To export these symbols directly from his library, Fransisco would still have to associate them with string keys of his choosing -- which seems like the core problem he was hoping to solve with symbols. I'm arguing that unless you're the only one using a symbol you create, you have to conjure up some mechanism of communicating its semantics to other users -- symbols can't solve this problem alone.

All that said, I can see the benefit to being able to export symbol bindings, which was the main point of his message -- at least registered symbols.

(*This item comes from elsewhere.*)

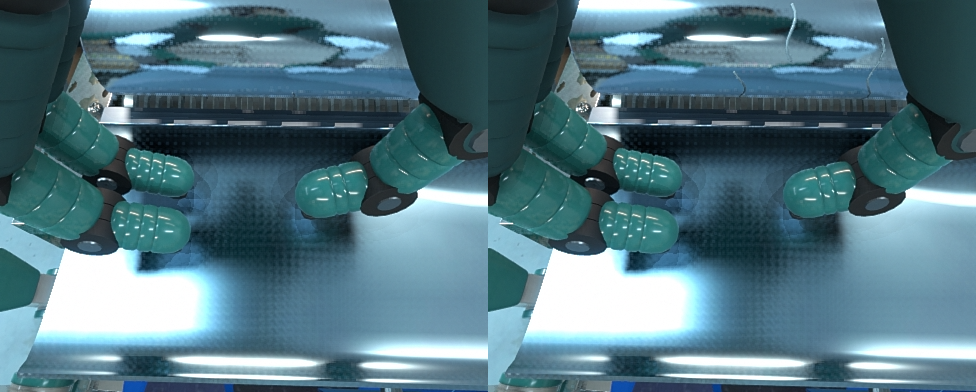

Perhaps we just need to grow some syntax for creating registered symbols which is statically analyzable to make this feasible?

# Dean Landolt (9 years ago)

[snip]

So if you export an opaque identity that you created yourself, and don't expose some mechanism for downstream consumers to know what it means, you're handing a bag of meaningless tokens which are, by definition, completely useless to them.

I should add: if you only intend to default-export a single symbol, this is not semantically meaningless. It may be possible to infer some kind of meaning from the module path of the import. I'm not convinced this is valuable, but it seems like something which could be made to work.

My point only holds when not doing a default-export of a symbol -- e.g. using symbol keys on a default-exported object or using unregistered symbols as export bindings (if this were even possible).

# Isiah Meadows (9 years ago)

May I ask what the use case for exporting symbol-named values is? I can't seem to think of any obvious one.